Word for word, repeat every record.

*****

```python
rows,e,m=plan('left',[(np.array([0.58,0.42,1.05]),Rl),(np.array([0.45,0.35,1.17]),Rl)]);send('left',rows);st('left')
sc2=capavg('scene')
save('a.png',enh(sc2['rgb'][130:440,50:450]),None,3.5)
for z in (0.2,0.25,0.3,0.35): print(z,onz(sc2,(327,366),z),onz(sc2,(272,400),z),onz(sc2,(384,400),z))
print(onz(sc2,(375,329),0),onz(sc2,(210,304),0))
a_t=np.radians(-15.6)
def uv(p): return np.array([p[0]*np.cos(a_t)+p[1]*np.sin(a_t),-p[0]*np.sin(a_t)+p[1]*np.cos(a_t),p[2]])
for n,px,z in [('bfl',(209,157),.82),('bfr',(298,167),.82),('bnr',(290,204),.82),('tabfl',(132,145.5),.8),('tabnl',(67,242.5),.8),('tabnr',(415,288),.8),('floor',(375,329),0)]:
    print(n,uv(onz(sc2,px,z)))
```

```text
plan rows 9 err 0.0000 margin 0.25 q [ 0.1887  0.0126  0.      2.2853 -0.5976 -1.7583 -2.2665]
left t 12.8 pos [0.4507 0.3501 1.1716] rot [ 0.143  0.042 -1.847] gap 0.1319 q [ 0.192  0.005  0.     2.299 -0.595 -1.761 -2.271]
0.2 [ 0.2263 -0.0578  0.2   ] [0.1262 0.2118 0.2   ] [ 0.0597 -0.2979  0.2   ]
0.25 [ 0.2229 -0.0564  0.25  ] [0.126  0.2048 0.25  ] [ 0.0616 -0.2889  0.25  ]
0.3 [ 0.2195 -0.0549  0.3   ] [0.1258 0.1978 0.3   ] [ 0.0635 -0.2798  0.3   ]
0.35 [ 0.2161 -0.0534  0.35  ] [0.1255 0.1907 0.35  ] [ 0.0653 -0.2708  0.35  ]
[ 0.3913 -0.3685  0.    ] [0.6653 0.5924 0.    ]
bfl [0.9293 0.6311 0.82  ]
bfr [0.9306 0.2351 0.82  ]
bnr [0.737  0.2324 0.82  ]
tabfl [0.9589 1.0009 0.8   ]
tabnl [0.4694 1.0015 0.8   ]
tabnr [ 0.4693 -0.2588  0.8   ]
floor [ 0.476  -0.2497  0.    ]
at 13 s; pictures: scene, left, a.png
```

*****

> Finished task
```python
rows,e,m=plan('left',[(np.array([0.58,0.42,1.05]),Rl),(np.array([0.45,0.35,1.17]),Rl)]);send('left',rows);st('left')
sc2=capavg('scene')
save('a.png',enh(sc2['rgb'][130:440,50:450]),None,3.5)
for z in (0.2,0.25,0.3,0.35): print(z,onz(sc2,(327,366),z),onz(sc2,(272,400),z),onz(sc2,(384,400),z))
print(onz(sc2,(375,329),0),onz(sc2,(210,304),0))
a_t=np.radians(-15.6)
def uv(p): return np.array([p[0]*np.cos(a_t)+p[1]*np.sin(a_t),-p[0]*np.sin(a_t)+p[1]*np.cos(a_t),p[2]])
for n,px,z in [('bfl',(209,157),.82),('bfr',(298,167),.82),('bnr',(290,204),.82),('tabfl',(132,145.5),.8),('tabnl',(67,242.5),.8),('tabnr',(415,288),.8),('floor',(375,329),0)]:
    print(n,uv(onz(sc2,px,z)))
```

```text
plan rows 9 err 0.0000 margin 0.25 q [ 0.1887  0.0126  0.      2.2853 -0.5976 -1.7583 -2.2665]
left t 12.8 pos [0.4507 0.3501 1.1716] rot [ 0.143  0.042 -1.847] gap 0.1319 q [ 0.192  0.005  0.     2.299 -0.595 -1.761 -2.271]
0.2 [ 0.2263 -0.0578  0.2   ] [0.1262 0.2118 0.2   ] [ 0.0597 -0.2979  0.2   ]
0.25 [ 0.2229 -0.0564  0.25  ] [0.126  0.2048 0.25  ] [ 0.0616 -0.2889  0.25  ]
0.3 [ 0.2195 -0.0549  0.3   ] [0.1258 0.1978 0.3   ] [ 0.0635 -0.2798  0.3   ]
0.35 [ 0.2161 -0.0534  0.35  ] [0.1255 0.1907 0.35  ] [ 0.0653 -0.2708  0.35  ]
[ 0.3913 -0.3685  0.    ] [0.6653 0.5924 0.    ]
bfl [0.9293 0.6311 0.82  ]
bfr [0.9306 0.2351 0.82  ]
bnr [0.737  0.2324 0.82  ]
tabfl [0.9589 1.0009 0.8   ]
tabnl [0.4694 1.0015 0.8   ]
tabnr [ 0.4693 -0.2588  0.8   ]
floor [ 0.476  -0.2497  0.    ]
at 13 s; pictures: scene, left, a.png
```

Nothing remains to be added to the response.